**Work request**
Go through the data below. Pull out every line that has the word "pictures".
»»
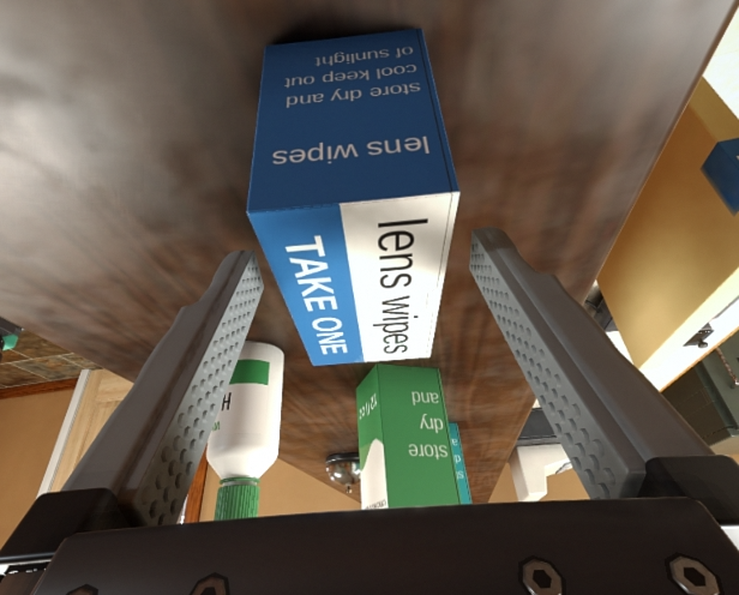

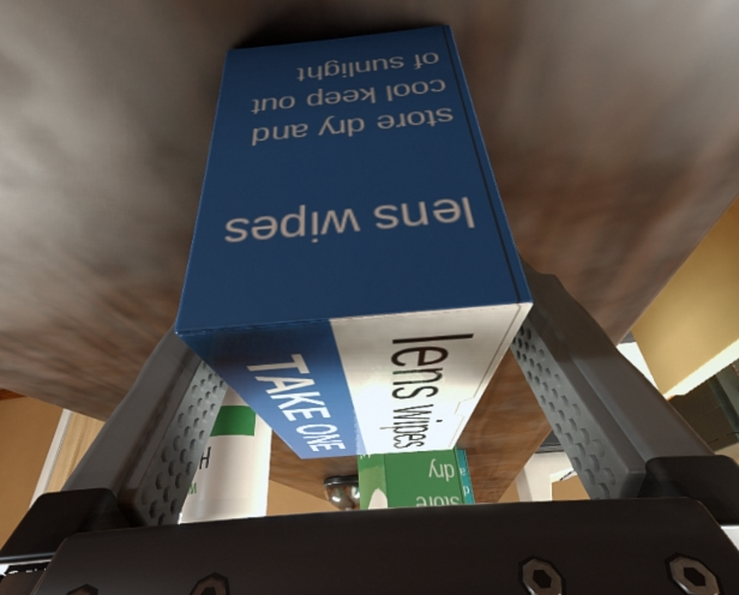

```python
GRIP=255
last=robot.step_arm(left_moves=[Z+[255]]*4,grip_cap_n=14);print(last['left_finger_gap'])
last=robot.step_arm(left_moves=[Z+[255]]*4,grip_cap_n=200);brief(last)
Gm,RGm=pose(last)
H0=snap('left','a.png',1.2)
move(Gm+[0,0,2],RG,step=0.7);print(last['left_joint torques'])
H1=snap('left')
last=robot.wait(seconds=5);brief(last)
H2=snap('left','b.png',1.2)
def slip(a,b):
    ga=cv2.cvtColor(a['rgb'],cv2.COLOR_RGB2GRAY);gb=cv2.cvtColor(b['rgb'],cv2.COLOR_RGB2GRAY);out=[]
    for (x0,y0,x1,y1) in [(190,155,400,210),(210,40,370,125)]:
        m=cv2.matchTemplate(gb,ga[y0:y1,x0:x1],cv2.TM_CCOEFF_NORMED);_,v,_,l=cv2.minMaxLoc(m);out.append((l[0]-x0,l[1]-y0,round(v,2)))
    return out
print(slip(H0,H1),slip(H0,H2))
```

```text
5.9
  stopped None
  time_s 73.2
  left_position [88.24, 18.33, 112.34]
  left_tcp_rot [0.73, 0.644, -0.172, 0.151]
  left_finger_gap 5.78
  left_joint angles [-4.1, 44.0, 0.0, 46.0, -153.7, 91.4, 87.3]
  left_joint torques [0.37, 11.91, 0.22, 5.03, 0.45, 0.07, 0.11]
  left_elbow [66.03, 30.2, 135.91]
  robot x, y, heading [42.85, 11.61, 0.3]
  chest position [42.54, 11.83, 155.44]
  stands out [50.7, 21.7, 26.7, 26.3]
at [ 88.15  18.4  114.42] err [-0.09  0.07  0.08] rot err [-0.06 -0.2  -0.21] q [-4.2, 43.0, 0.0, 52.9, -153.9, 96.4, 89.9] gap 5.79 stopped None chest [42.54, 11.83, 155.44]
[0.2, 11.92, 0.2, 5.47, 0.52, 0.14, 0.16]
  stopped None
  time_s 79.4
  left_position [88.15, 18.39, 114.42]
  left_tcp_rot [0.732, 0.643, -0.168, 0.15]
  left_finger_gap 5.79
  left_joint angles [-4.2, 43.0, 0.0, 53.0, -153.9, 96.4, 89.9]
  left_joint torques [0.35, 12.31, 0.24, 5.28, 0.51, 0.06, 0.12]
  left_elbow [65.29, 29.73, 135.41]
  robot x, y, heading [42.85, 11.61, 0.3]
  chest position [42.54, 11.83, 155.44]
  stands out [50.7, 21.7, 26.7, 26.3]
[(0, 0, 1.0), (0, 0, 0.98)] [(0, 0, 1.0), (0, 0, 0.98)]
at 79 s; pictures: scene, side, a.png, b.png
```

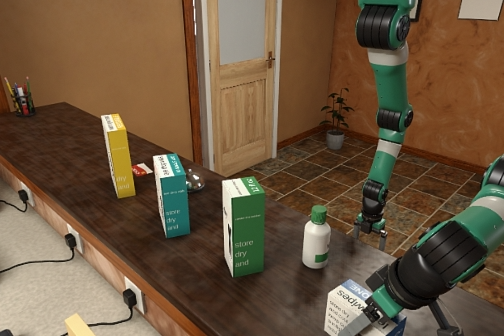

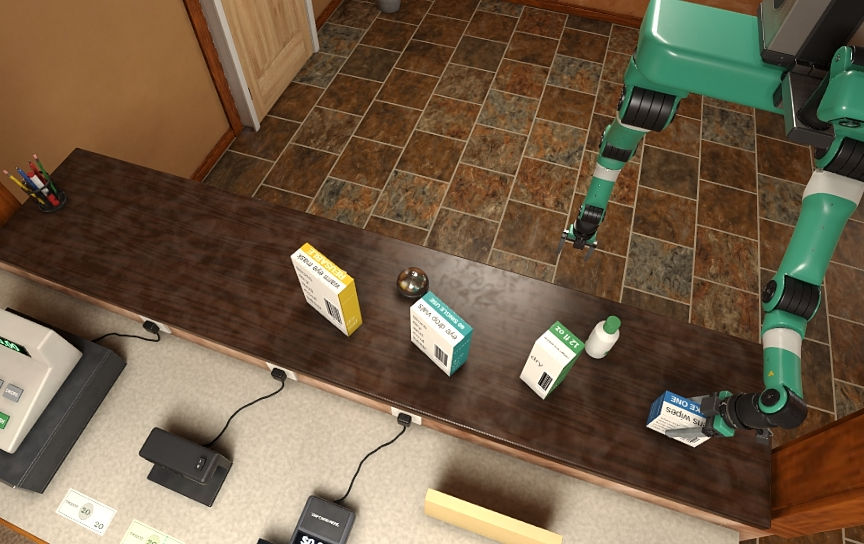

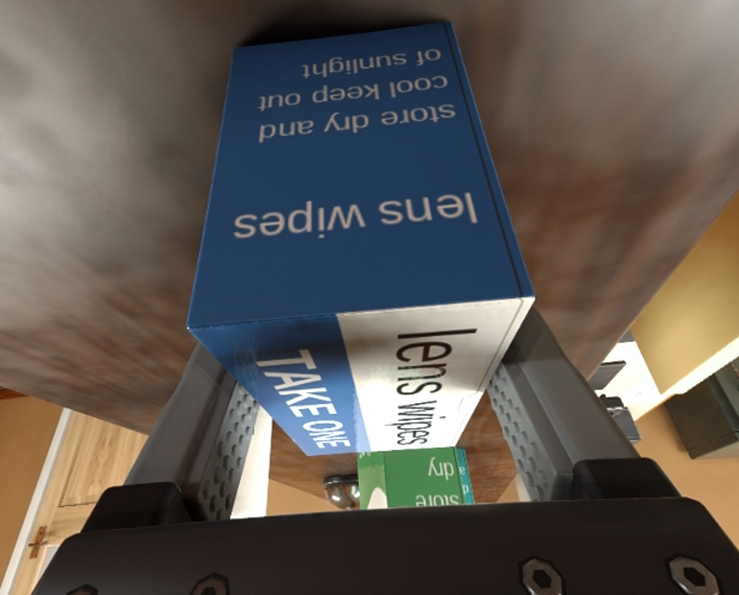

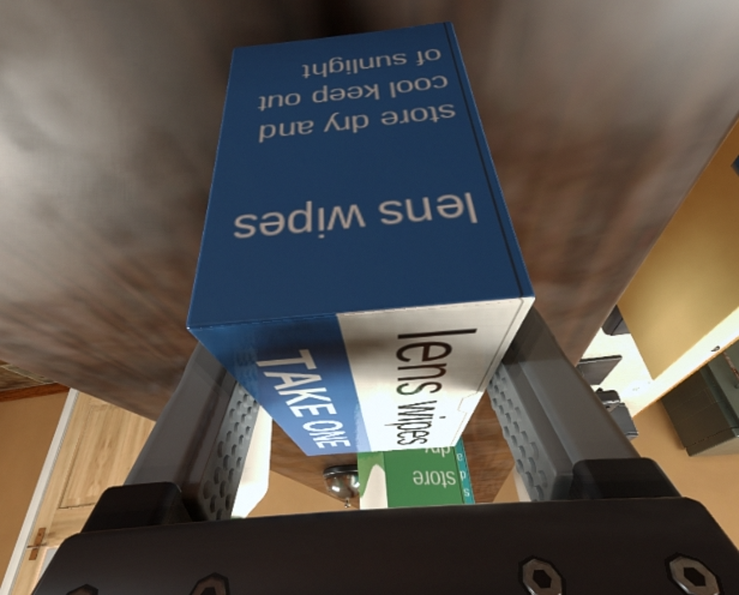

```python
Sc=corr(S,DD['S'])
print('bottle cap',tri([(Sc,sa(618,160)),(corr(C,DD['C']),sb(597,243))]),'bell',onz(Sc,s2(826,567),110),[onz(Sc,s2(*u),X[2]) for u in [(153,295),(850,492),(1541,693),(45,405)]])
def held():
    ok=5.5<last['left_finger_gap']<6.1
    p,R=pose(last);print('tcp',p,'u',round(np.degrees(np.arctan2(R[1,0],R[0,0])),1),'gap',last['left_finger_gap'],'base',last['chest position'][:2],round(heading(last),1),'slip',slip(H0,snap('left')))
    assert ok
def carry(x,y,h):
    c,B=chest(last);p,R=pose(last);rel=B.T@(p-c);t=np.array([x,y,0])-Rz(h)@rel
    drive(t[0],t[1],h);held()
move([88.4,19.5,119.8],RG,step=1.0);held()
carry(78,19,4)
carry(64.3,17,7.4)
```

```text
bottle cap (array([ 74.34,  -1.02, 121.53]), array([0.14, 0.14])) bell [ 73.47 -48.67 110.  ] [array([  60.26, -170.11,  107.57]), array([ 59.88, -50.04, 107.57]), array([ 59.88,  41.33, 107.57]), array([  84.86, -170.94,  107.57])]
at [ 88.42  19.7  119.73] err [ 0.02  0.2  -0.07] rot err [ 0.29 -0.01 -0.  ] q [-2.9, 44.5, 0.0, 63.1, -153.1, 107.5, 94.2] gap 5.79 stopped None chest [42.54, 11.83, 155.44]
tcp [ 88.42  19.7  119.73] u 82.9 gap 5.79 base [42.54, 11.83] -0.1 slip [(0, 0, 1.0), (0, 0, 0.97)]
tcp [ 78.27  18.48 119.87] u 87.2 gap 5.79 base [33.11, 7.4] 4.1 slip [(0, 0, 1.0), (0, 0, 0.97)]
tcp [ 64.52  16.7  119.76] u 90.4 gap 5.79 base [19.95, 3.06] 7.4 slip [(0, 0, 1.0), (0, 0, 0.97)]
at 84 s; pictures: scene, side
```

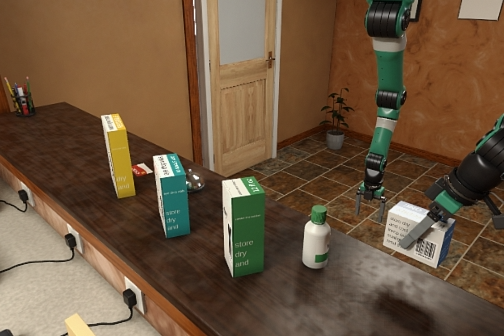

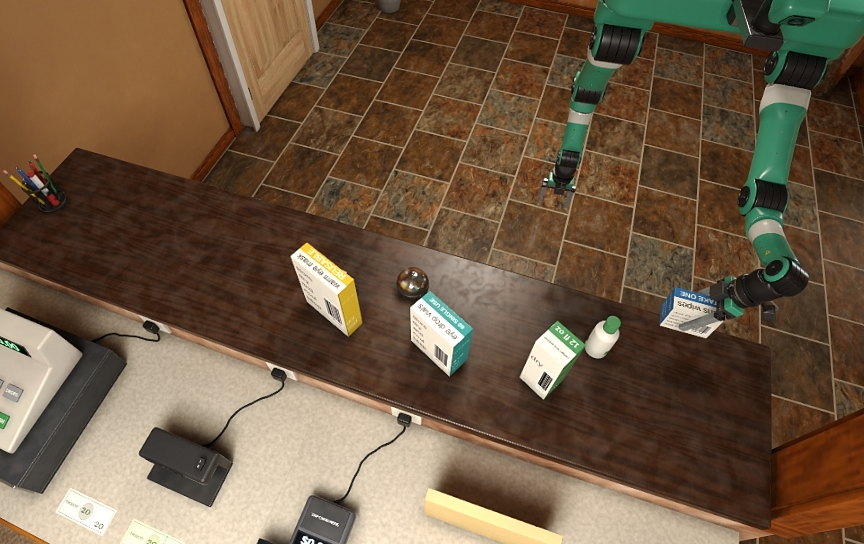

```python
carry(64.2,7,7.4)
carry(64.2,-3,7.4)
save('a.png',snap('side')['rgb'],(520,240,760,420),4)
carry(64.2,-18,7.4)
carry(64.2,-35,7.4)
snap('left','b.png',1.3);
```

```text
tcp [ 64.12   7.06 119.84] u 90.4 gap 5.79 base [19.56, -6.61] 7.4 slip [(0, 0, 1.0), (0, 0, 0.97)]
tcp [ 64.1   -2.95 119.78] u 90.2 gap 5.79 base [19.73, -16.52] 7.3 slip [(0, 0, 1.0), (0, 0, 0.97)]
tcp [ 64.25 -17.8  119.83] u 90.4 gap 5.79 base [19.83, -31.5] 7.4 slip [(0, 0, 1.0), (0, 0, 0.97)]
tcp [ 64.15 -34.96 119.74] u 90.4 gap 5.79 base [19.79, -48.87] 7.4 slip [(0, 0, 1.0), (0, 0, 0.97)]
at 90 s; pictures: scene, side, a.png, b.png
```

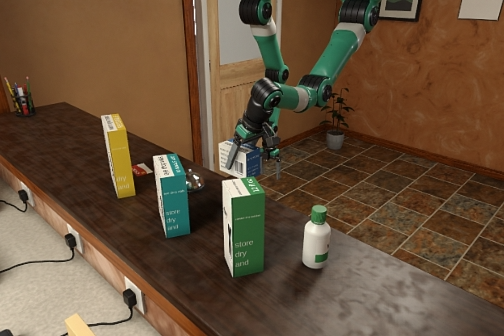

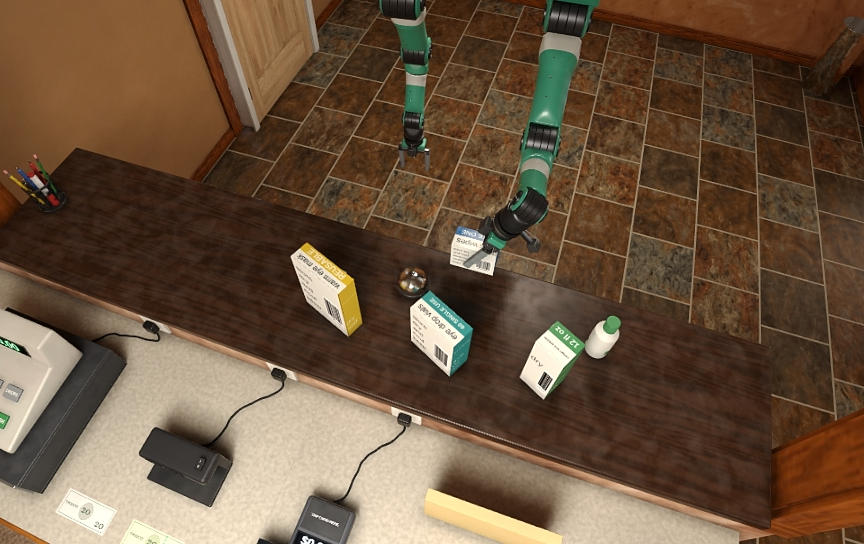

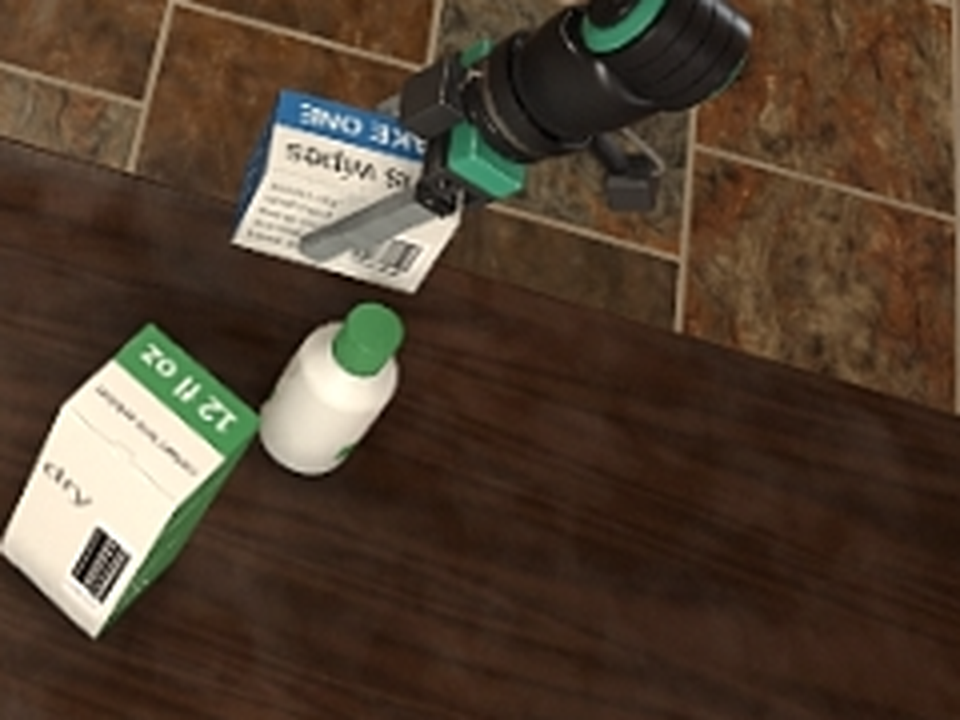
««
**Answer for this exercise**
at 79 s; pictures: scene, side, a.png, b.png
at 84 s; pictures: scene, side
at 90 s; pictures: scene, side, a.png, b.png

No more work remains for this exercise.